There is no reason to believe at an overcompressed music source
would create any challenges for the auditory system that would lead
to headache or "physically exhausting listeners." There is an
auditory reflex which protects your auditory system from loud
sounds that tires with continuous exposue, but this has more to do
with absolute volume than dynamic envelope.
Any complaints about this come from aesthetics... not
neurocognitive fatigue.
Right, all ReplayGain is doing is automatically adjusting the
volume level of your player to maintain a generally consistent
volume level. It's not de-compressing the sound, which I imagine is
as likely as de-compressing a crushed car. But I find that my ears
are less fatigued when I listen using ReplayGain, which is why I
recommend it.
larry
Overcompression isn't anything new, but anyone who cared used to be able to dial the midrange down a bit. But now stuff is SO overcompressed you can't turn down the midrange enough.
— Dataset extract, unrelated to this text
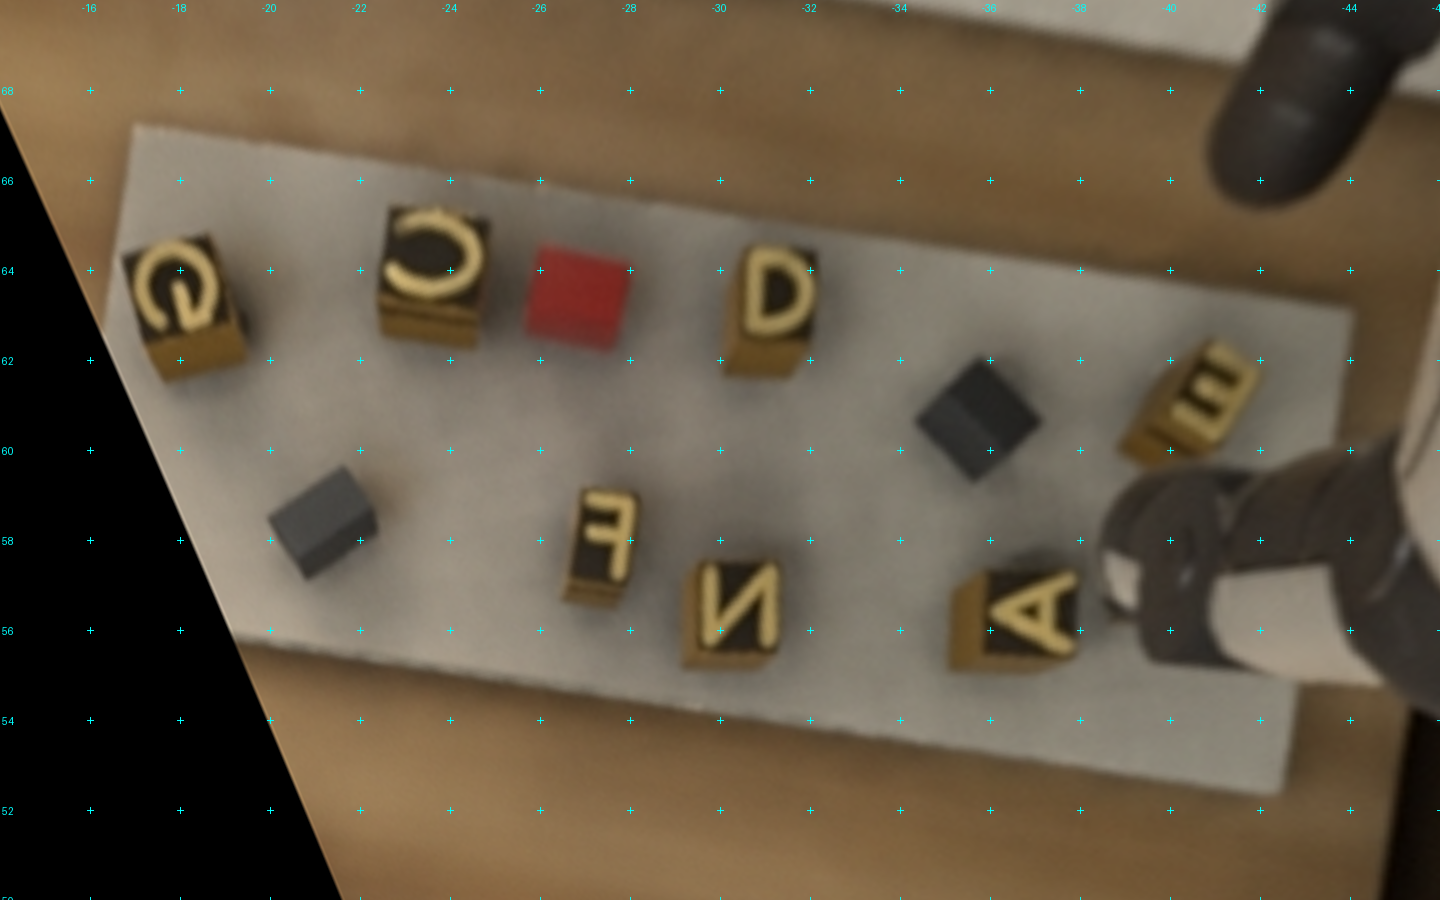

"I stole this post title straight from Gross' article, as it was
too perfect."
And Gross stole if from
Deep Purple..."Made In Japan" (instructions given to sound guy
heard between songs...)
Here's a wiki going into some other detail about the
subject:
http://en.wikipedia.org/wiki/Loudness_war
Also...
Deep Purple's "Made In Japan" can be used an example of the
practice; the MFSL CD version is a much different listening
experience than the Rhino remastered version.